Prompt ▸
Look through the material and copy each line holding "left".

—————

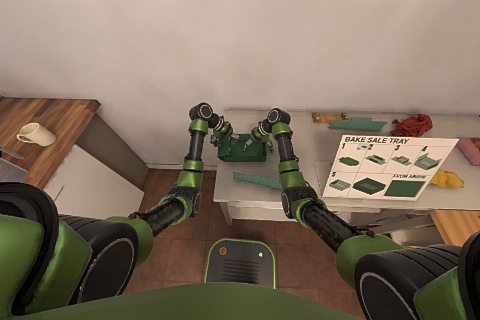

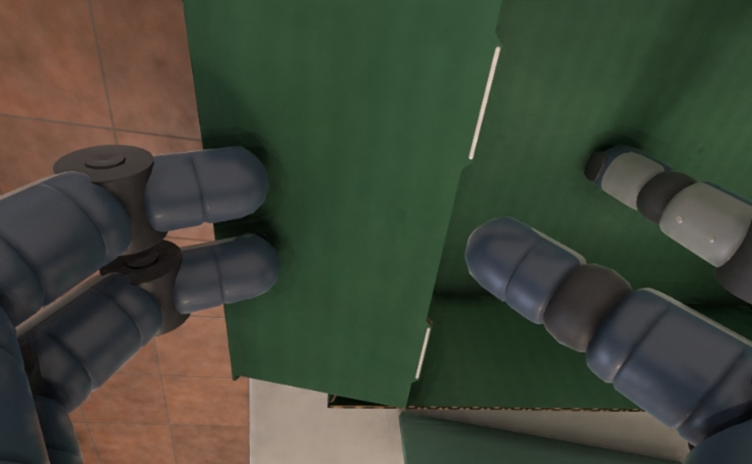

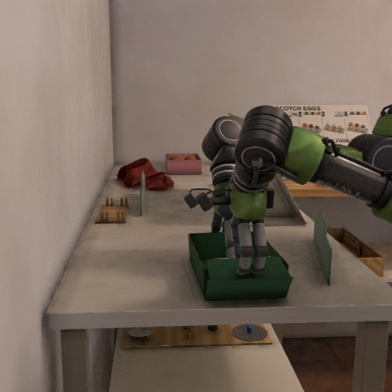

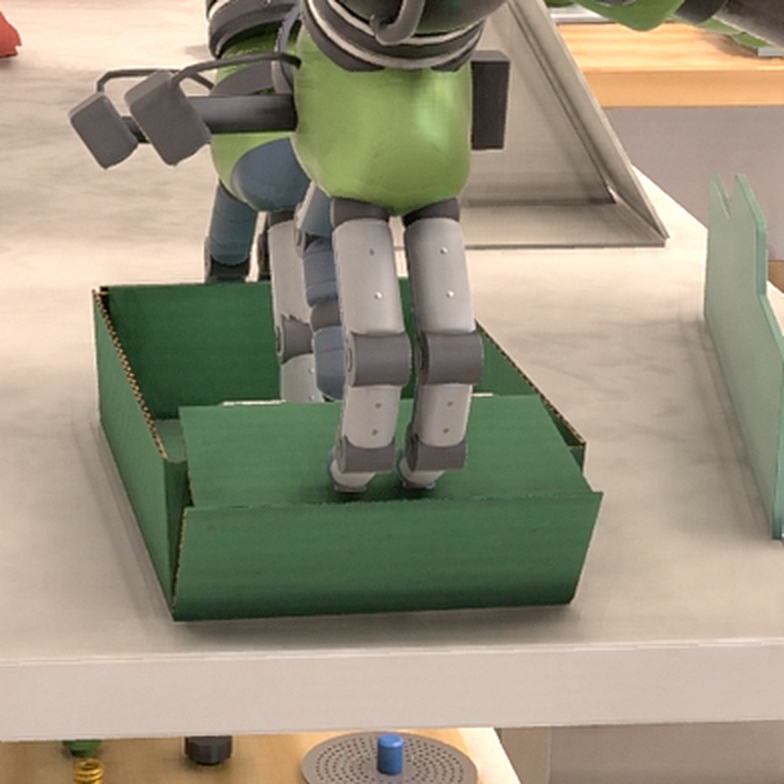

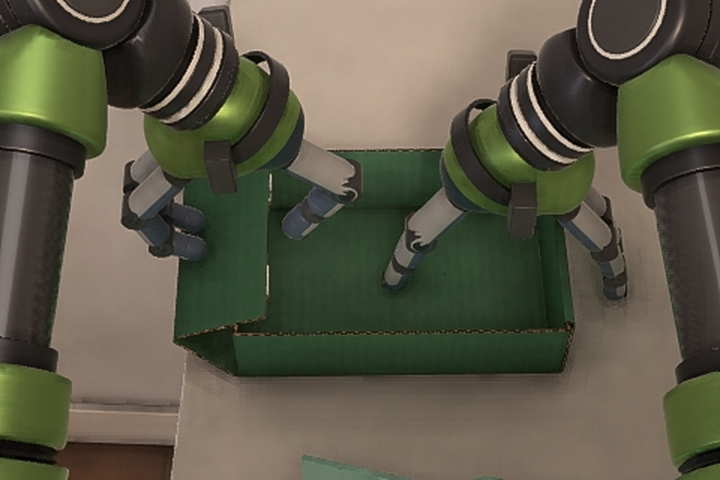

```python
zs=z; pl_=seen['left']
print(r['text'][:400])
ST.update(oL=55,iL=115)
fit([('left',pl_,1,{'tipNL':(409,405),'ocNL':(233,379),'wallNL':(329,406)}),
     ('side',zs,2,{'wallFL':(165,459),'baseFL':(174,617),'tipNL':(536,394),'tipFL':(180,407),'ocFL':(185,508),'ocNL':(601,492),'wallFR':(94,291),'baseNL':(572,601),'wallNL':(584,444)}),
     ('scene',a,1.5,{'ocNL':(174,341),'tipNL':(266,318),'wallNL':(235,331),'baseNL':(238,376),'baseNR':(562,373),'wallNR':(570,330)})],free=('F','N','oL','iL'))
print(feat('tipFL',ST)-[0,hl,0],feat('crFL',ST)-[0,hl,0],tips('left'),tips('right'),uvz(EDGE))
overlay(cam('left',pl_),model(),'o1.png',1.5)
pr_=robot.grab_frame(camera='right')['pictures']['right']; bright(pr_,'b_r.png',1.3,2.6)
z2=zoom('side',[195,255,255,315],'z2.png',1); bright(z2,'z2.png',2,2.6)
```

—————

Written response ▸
zs=z; pl_=seen['left']
fit([('left',pl_,1,{'tipNL':(409,405),'ocNL':(233,379),'wallNL':(329,406)}),
print(feat('tipFL',ST)-[0,hl,0],feat('crFL',ST)-[0,hl,0],tips('left'),tips('right'),uvz(EDGE))
overlay(cam('left',pl_),model(),'o1.png',1.5)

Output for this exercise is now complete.